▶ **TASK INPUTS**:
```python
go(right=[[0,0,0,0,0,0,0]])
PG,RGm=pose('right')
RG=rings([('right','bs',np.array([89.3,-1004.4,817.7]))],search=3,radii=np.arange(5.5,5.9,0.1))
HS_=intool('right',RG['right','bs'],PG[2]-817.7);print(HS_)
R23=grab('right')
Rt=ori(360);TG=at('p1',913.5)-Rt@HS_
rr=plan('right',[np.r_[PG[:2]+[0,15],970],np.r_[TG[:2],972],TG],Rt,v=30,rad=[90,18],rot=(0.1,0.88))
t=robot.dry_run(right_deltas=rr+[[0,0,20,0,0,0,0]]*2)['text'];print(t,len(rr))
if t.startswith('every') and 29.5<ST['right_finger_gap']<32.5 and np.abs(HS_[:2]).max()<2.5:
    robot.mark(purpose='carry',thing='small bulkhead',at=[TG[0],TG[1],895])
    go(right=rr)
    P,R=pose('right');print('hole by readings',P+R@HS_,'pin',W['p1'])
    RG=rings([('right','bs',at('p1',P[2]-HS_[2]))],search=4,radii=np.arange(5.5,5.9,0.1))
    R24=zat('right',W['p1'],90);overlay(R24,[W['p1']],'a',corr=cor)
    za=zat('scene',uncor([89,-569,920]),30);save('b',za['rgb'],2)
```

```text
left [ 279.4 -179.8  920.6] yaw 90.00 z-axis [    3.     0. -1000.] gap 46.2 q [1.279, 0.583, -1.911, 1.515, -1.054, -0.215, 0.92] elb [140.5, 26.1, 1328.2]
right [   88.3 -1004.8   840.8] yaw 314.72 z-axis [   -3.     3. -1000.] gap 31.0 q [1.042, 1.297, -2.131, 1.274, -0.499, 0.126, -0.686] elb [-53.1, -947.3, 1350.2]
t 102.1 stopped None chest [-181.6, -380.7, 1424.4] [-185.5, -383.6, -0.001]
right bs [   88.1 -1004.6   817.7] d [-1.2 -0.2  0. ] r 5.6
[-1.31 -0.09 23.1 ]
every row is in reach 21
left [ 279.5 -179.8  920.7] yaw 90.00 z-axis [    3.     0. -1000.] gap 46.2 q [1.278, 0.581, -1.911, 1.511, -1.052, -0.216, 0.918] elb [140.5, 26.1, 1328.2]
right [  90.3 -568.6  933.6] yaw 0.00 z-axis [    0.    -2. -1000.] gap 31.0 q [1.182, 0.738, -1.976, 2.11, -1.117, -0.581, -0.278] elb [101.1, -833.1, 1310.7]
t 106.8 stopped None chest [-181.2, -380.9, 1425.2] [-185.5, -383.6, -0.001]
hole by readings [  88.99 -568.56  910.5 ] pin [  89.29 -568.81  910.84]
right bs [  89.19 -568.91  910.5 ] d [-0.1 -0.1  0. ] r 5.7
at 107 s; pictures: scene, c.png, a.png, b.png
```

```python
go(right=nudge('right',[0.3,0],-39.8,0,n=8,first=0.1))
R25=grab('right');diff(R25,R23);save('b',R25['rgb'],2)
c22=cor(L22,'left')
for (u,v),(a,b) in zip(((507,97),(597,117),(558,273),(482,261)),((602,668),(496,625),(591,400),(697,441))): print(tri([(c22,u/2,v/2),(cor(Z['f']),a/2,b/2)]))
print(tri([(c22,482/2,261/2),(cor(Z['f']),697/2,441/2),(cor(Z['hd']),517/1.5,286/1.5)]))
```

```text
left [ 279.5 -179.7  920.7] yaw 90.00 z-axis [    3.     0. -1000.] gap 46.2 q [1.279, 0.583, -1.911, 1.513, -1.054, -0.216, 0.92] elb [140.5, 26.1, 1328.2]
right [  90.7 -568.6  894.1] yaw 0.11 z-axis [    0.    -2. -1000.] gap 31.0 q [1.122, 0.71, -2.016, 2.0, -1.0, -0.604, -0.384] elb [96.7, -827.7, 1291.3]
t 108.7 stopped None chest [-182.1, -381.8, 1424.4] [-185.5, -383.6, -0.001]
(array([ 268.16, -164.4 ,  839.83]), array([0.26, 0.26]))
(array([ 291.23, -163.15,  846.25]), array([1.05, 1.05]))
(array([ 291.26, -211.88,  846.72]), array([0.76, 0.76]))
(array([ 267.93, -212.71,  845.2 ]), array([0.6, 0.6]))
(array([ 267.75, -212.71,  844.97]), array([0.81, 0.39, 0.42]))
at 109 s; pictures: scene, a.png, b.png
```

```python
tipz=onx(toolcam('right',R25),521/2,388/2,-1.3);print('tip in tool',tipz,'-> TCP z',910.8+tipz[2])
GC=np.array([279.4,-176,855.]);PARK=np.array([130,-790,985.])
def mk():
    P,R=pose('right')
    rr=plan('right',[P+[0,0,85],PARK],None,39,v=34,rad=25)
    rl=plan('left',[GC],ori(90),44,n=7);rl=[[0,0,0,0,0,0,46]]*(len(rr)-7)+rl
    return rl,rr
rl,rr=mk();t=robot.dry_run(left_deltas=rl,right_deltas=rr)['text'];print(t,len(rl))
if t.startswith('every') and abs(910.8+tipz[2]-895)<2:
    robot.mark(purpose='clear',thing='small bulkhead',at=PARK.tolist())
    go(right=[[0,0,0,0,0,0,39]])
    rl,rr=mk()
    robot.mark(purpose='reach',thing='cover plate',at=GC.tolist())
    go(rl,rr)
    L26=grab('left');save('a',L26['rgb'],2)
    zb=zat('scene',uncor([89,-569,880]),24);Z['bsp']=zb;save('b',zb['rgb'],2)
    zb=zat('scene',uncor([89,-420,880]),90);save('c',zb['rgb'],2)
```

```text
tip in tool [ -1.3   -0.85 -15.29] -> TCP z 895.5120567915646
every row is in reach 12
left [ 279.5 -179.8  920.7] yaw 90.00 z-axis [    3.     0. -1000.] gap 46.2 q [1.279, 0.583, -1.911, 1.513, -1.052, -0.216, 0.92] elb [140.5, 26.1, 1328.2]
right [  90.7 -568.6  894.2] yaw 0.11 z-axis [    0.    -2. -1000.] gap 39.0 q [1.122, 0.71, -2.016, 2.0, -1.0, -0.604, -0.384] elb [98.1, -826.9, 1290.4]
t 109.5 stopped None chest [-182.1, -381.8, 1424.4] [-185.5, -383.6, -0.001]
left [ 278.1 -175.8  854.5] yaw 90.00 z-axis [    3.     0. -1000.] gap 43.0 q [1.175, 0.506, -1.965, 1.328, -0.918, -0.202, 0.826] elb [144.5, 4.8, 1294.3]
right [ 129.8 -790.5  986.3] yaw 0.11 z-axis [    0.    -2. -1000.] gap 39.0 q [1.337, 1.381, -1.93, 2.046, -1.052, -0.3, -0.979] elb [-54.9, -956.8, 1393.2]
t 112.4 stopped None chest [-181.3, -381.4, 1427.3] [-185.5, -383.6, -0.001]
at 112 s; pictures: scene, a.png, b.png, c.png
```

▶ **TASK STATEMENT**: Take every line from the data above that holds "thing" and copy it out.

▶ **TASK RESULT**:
    robot.mark(purpose='carry',thing='small bulkhead',at=[TG[0],TG[1],895])
    robot.mark(purpose='clear',thing='small bulkhead',at=PARK.tolist())
    robot.mark(purpose='reach',thing='cover plate',at=GC.tolist())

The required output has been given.